The latest legislative action eases some limits on food trucks, which have grown rapidly in the past five years, and ends more than four years of acrimonious debate on where and how they can operate. What the guidelines do:

  • Impose a monthly lottery for food truck locations in the Central Business District
  • Require food trucks failing to get a spot in a lottery zone to only park 200 feet away instead of the previously proposed 500 feet
  • Reduce parking violations from $2,000 to $50
  • Cut the amount of unobstructed sidewalk required to vend from 10 feet to six feet

Earlier this month, the Council also approved food safety and labor standards for food trucks, often seen near areas such as Franklin Park and McPherson Square and the Metro Center Metrorail station in Downtown. Next: the Council must set an implementation date for the regulations.
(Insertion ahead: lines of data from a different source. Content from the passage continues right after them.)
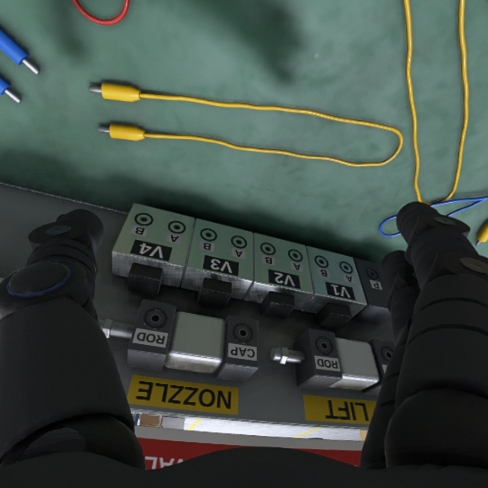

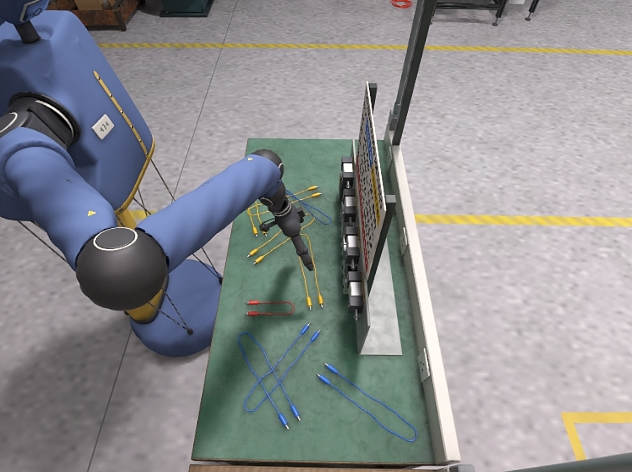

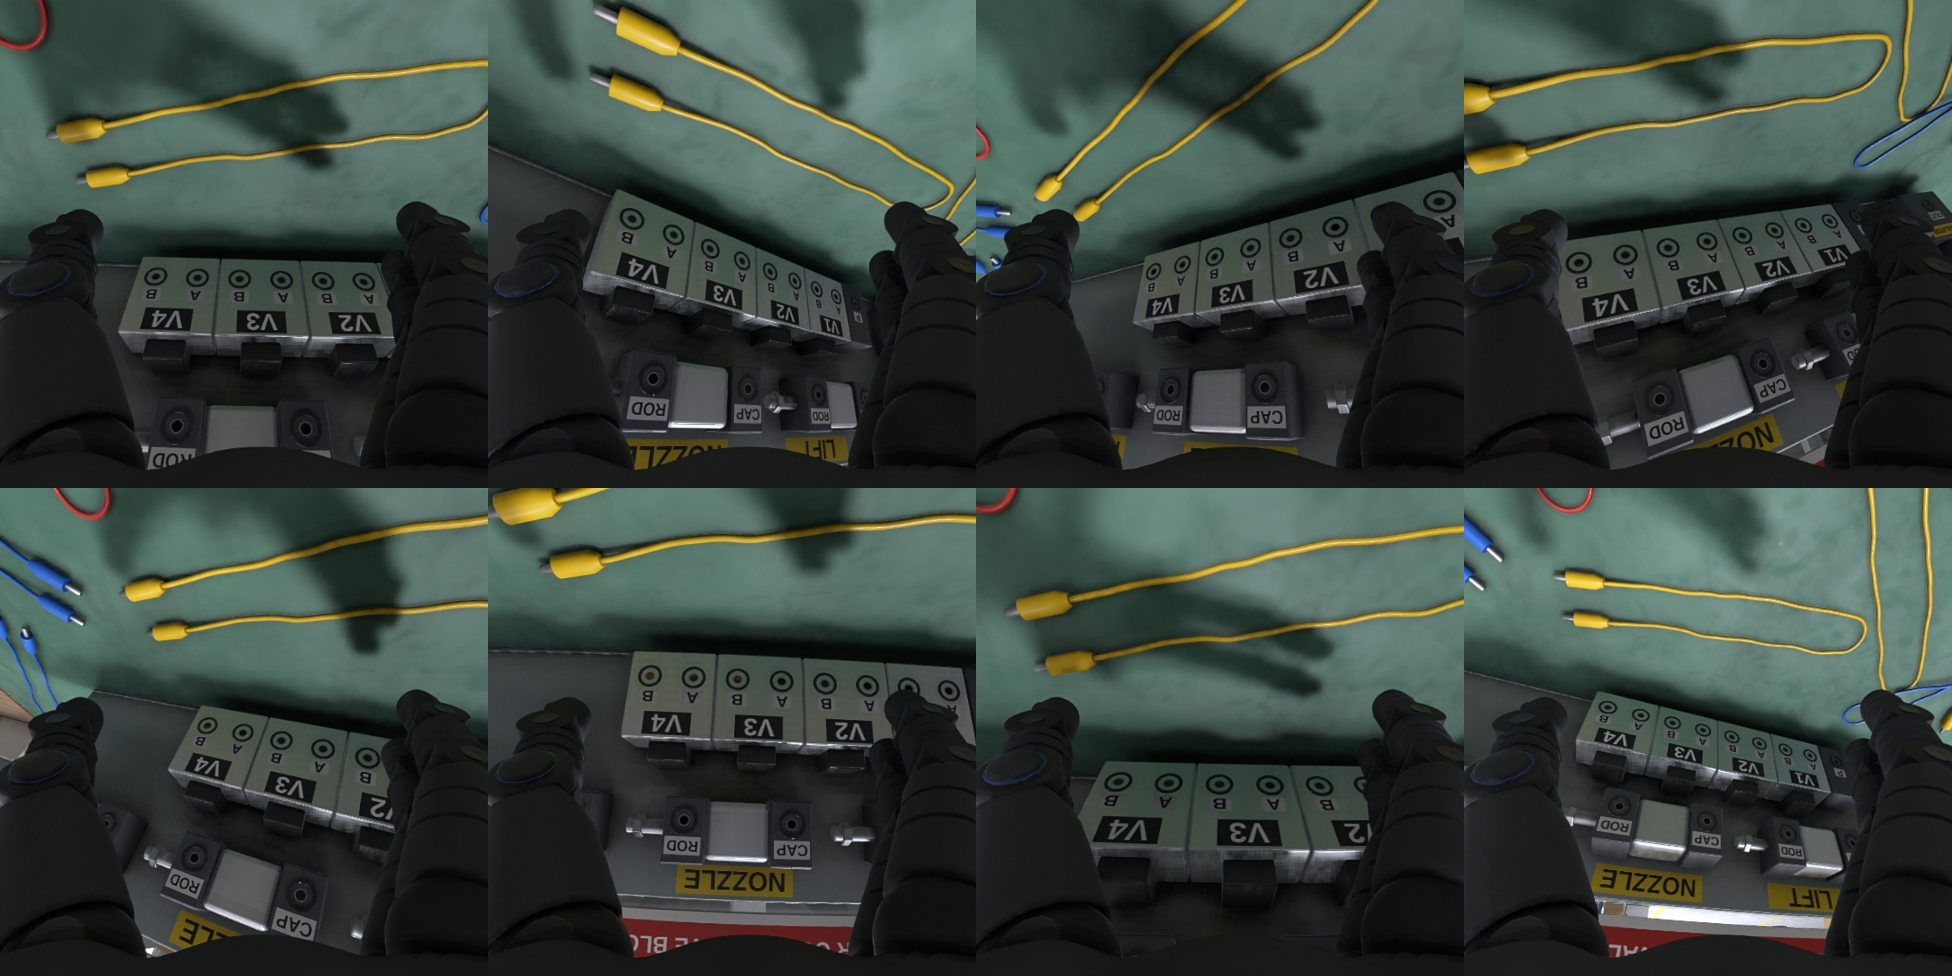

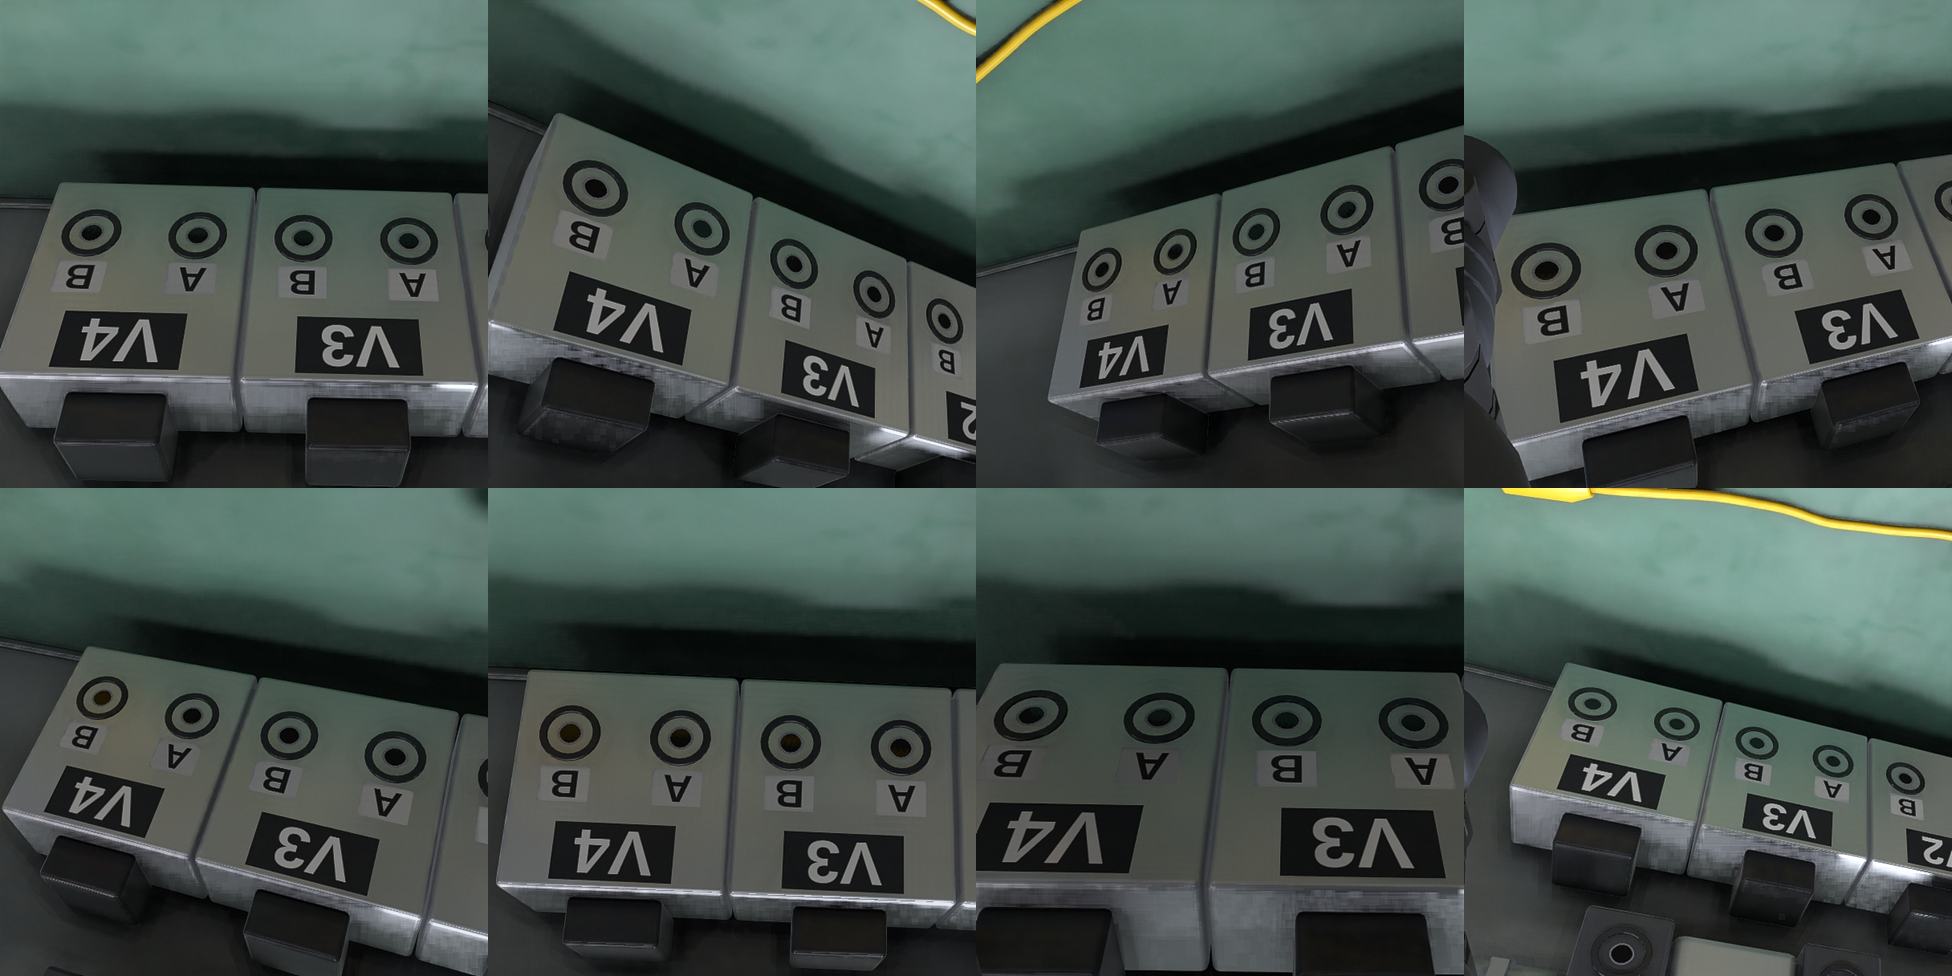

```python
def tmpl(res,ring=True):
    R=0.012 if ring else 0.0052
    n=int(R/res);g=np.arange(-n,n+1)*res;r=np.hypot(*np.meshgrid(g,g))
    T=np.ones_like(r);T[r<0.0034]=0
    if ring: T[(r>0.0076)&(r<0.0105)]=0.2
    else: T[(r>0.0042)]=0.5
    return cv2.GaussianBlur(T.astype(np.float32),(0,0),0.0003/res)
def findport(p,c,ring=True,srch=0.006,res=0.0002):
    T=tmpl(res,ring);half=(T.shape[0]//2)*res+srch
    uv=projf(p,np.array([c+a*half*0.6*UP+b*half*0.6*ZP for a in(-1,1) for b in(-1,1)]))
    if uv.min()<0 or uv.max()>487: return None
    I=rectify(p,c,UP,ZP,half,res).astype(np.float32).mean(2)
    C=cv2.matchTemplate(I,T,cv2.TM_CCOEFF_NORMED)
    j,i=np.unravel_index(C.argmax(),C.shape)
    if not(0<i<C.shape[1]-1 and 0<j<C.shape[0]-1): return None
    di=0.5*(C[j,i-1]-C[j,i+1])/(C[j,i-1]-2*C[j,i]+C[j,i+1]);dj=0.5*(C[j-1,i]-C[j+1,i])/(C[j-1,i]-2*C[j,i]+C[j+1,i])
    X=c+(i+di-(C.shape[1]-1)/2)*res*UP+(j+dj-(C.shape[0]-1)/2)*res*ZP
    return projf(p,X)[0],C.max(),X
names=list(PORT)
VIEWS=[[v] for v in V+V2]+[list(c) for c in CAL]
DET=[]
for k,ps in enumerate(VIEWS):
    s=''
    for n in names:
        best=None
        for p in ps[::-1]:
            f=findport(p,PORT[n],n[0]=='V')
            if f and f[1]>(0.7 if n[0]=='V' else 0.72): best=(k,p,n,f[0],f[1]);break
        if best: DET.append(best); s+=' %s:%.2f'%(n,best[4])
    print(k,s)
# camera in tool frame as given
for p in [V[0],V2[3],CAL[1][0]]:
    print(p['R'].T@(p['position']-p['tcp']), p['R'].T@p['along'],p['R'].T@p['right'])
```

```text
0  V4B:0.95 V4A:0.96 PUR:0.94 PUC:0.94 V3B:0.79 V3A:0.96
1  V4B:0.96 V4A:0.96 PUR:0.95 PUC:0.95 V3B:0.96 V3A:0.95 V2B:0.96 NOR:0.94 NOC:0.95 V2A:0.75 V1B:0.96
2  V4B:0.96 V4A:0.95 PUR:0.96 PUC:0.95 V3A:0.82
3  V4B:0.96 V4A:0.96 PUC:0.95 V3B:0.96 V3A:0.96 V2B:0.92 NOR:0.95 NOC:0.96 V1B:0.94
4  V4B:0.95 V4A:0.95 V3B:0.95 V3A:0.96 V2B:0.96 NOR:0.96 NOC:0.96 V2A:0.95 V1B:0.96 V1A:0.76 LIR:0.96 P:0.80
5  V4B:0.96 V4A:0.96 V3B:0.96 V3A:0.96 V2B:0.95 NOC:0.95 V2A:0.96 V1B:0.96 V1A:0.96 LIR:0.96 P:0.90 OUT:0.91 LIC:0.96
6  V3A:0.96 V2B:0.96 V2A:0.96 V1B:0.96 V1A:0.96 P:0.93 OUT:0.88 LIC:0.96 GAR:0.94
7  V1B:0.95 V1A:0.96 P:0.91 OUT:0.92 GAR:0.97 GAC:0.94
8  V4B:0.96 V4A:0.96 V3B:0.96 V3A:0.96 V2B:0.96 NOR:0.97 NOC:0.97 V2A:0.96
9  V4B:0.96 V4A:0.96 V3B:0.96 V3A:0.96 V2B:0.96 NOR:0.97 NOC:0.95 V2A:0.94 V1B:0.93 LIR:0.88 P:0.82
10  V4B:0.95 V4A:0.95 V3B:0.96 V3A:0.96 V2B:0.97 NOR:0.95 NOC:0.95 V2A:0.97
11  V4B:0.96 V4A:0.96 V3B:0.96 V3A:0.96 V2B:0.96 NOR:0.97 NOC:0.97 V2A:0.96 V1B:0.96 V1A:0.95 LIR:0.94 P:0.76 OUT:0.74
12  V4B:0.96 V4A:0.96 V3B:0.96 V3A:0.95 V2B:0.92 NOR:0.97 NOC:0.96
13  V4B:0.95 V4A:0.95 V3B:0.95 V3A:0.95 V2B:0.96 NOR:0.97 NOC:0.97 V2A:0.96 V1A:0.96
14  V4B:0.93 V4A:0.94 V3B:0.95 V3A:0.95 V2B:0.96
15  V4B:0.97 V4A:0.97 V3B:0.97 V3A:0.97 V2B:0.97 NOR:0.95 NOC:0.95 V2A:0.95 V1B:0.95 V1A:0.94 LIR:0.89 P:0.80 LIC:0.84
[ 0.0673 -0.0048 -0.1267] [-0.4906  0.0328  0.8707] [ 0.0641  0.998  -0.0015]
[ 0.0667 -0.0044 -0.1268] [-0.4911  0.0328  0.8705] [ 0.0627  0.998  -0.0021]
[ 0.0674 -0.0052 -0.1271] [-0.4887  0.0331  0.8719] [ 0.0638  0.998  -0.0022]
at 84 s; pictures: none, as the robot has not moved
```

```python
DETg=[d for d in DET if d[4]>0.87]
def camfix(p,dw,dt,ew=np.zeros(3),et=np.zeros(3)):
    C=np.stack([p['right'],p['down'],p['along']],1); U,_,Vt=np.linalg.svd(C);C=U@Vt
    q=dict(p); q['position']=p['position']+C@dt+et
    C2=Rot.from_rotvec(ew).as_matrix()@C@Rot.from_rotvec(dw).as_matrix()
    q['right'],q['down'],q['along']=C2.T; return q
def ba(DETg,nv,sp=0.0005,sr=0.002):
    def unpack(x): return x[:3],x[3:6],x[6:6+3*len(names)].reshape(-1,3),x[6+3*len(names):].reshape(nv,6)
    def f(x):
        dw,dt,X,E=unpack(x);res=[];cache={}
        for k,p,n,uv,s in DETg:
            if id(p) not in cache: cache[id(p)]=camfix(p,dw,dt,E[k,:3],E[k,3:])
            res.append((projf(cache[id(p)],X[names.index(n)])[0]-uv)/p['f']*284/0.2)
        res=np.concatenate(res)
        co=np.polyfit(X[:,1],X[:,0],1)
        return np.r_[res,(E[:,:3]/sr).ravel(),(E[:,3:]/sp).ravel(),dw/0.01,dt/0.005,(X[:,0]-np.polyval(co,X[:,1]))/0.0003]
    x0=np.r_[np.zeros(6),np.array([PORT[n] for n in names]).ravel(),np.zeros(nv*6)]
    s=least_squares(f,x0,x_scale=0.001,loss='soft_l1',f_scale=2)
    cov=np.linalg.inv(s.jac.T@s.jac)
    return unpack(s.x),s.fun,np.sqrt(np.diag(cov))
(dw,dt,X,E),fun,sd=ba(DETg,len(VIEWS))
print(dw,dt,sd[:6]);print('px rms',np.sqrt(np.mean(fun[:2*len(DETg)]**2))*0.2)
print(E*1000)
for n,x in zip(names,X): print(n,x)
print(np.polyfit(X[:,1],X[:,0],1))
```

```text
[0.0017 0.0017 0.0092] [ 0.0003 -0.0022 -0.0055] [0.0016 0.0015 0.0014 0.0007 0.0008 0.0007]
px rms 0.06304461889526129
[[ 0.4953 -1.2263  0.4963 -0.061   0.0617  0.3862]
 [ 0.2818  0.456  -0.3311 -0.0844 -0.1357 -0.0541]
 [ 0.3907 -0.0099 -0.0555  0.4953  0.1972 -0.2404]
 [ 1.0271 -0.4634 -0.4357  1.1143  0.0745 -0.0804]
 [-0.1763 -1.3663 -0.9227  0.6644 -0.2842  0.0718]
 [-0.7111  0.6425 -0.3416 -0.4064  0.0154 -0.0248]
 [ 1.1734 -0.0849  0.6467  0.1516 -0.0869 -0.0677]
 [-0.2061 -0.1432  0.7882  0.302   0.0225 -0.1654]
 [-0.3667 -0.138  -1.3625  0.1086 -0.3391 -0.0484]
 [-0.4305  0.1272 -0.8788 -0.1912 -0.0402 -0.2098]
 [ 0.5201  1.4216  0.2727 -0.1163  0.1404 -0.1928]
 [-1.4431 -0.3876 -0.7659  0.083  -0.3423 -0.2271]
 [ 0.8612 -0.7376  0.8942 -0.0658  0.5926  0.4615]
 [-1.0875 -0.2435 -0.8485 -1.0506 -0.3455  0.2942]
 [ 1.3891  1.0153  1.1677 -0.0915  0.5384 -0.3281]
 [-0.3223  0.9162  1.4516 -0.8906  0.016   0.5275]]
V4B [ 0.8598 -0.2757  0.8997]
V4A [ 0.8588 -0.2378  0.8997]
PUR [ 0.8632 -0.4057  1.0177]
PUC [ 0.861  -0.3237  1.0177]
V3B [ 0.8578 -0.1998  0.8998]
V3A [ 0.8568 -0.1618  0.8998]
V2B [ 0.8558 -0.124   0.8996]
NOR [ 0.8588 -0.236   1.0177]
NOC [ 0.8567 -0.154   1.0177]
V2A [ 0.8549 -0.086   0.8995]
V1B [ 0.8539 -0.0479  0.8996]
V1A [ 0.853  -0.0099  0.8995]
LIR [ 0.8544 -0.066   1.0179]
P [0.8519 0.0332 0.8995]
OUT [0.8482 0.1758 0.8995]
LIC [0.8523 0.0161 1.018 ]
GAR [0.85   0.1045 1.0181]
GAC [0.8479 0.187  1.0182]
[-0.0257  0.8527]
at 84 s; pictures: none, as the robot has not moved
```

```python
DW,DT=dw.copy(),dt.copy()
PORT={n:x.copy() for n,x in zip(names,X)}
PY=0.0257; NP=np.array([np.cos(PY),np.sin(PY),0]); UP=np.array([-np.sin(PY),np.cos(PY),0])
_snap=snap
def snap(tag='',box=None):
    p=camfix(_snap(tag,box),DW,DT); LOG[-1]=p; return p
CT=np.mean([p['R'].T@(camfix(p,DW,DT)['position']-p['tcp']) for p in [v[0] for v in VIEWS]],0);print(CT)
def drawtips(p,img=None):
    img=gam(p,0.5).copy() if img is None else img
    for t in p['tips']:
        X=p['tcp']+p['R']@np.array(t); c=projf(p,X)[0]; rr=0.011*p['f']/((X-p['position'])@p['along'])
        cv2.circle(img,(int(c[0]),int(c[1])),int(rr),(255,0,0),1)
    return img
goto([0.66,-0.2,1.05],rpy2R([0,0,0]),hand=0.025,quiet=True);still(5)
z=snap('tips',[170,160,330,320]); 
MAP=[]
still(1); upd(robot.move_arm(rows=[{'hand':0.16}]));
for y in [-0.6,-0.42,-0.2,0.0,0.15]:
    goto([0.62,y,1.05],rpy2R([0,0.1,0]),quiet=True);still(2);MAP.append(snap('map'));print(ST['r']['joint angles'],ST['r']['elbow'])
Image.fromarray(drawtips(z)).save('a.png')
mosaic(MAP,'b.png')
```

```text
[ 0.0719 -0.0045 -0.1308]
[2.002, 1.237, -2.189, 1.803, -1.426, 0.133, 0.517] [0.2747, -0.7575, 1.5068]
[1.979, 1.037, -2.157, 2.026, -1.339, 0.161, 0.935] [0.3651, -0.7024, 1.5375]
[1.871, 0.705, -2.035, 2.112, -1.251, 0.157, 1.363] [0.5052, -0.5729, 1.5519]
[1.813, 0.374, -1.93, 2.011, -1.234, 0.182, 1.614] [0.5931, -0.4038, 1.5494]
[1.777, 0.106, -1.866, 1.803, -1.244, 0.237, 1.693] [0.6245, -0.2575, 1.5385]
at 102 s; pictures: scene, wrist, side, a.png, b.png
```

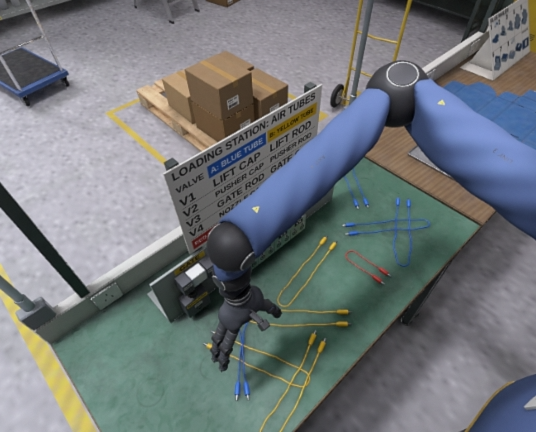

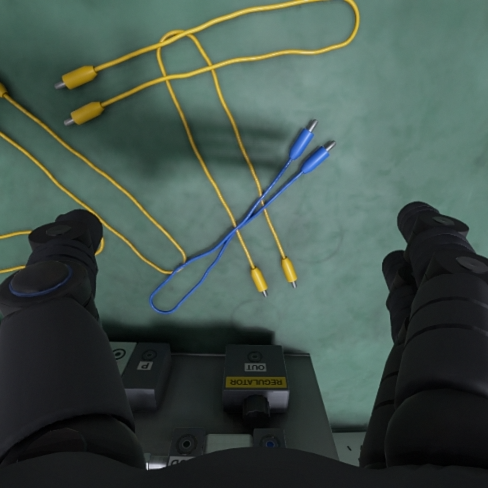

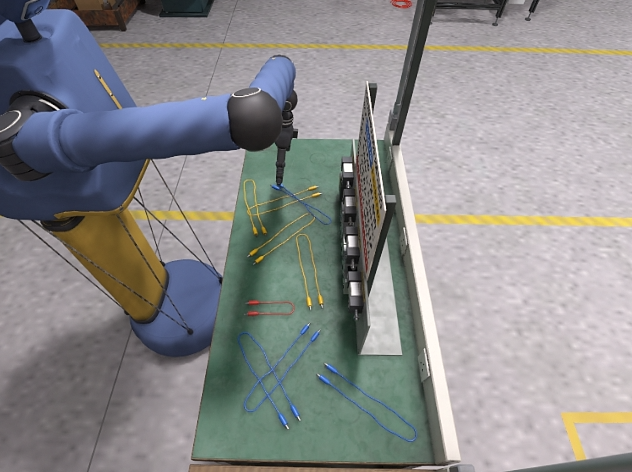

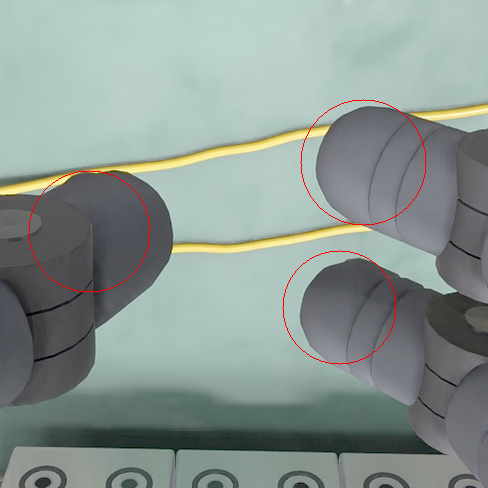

In related news, six food trucks that traverse D.C. stood out on a national list of the best food trucks compiled by Daily Meals, the dining news and culinary trends website. They include:

  • Rito Loco (No. 78), specializing in burritos
  • DC Slices (No. 72), serving pizza
  • Red Hook Lobster Pound D.C. (No. 66)
  • Pepe (No. 45), offering Chef Jose Andres Spanish sandwiches
  • Basil Thyme (No. 32), specializing in lasagnas
  • Fojol Bros. (No. 3), operating three trucks that sell Indian, Ethiopian and Thai cuisine.

Daily Meal looked at 450 food trucks. Overall, D.C.’s food trucks ranked fourth out of 40 U.S. cities on the list.